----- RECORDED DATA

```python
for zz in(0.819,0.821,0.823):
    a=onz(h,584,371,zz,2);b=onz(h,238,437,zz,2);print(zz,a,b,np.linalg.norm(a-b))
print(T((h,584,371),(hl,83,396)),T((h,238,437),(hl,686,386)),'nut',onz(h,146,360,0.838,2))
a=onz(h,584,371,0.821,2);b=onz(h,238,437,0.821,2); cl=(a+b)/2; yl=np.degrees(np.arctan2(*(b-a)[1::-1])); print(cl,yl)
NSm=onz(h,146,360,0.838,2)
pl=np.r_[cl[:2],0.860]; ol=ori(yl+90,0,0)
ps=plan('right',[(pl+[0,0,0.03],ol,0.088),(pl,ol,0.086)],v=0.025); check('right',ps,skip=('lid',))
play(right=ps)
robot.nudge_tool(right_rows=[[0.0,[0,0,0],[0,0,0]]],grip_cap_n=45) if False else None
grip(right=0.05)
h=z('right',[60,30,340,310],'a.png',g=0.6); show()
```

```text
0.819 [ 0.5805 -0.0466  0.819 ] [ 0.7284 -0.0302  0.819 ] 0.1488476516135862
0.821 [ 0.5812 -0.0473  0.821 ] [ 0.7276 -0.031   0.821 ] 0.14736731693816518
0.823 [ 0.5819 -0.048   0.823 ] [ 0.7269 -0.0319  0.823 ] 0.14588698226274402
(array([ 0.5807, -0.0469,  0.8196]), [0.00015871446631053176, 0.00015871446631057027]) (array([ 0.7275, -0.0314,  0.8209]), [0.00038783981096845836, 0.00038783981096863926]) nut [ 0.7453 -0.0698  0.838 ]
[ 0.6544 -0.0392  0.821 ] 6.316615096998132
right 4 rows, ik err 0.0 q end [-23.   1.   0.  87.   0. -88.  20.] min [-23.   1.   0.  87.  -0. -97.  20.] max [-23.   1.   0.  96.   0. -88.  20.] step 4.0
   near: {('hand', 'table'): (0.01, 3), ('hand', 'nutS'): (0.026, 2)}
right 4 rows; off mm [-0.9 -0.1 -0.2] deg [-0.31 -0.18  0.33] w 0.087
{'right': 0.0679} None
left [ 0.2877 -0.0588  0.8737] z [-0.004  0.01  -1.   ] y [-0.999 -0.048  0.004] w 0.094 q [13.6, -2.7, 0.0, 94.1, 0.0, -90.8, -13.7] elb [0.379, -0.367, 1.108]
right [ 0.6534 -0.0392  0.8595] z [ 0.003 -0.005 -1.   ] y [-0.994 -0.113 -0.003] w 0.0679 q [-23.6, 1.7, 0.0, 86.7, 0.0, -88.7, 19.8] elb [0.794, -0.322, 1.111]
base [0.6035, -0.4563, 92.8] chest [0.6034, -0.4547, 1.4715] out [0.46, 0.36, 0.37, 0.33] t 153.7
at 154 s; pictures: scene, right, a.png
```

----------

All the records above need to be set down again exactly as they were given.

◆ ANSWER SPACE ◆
```python
for zz in(0.819,0.821,0.823):
    a=onz(h,584,371,zz,2);b=onz(h,238,437,zz,2);print(zz,a,b,np.linalg.norm(a-b))
print(T((h,584,371),(hl,83,396)),T((h,238,437),(hl,686,386)),'nut',onz(h,146,360,0.838,2))
a=onz(h,584,371,0.821,2);b=onz(h,238,437,0.821,2); cl=(a+b)/2; yl=np.degrees(np.arctan2(*(b-a)[1::-1])); print(cl,yl)
NSm=onz(h,146,360,0.838,2)
pl=np.r_[cl[:2],0.860]; ol=ori(yl+90,0,0)
ps=plan('right',[(pl+[0,0,0.03],ol,0.088),(pl,ol,0.086)],v=0.025); check('right',ps,skip=('lid',))
play(right=ps)
robot.nudge_tool(right_rows=[[0.0,[0,0,0],[0,0,0]]],grip_cap_n=45) if False else None
grip(right=0.05)
h=z('right',[60,30,340,310],'a.png',g=0.6); show()
```

```text
0.819 [ 0.5805 -0.0466  0.819 ] [ 0.7284 -0.0302  0.819 ] 0.1488476516135862
0.821 [ 0.5812 -0.0473  0.821 ] [ 0.7276 -0.031   0.821 ] 0.14736731693816518
0.823 [ 0.5819 -0.048   0.823 ] [ 0.7269 -0.0319  0.823 ] 0.14588698226274402
(array([ 0.5807, -0.0469,  0.8196]), [0.00015871446631053176, 0.00015871446631057027]) (array([ 0.7275, -0.0314,  0.8209]), [0.00038783981096845836, 0.00038783981096863926]) nut [ 0.7453 -0.0698  0.838 ]
[ 0.6544 -0.0392  0.821 ] 6.316615096998132
right 4 rows, ik err 0.0 q end [-23.   1.   0.  87.   0. -88.  20.] min [-23.   1.   0.  87.  -0. -97.  20.] max [-23.   1.   0.  96.   0. -88.  20.] step 4.0
   near: {('hand', 'table'): (0.01, 3), ('hand', 'nutS'): (0.026, 2)}
right 4 rows; off mm [-0.9 -0.1 -0.2] deg [-0.31 -0.18  0.33] w 0.087
{'right': 0.0679} None
left [ 0.2877 -0.0588  0.8737] z [-0.004  0.01  -1.   ] y [-0.999 -0.048  0.004] w 0.094 q [13.6, -2.7, 0.0, 94.1, 0.0, -90.8, -13.7] elb [0.379, -0.367, 1.108]
right [ 0.6534 -0.0392  0.8595] z [ 0.003 -0.005 -1.   ] y [-0.994 -0.113 -0.003] w 0.0679 q [-23.6, 1.7, 0.0, 86.7, 0.0, -88.7, 19.8] elb [0.794, -0.322, 1.111]
base [0.6035, -0.4563, 92.8] chest [0.6034, -0.4547, 1.4715] out [0.46, 0.36, 0.37, 0.33] t 153.7
at 154 s; pictures: scene, right, a.png
```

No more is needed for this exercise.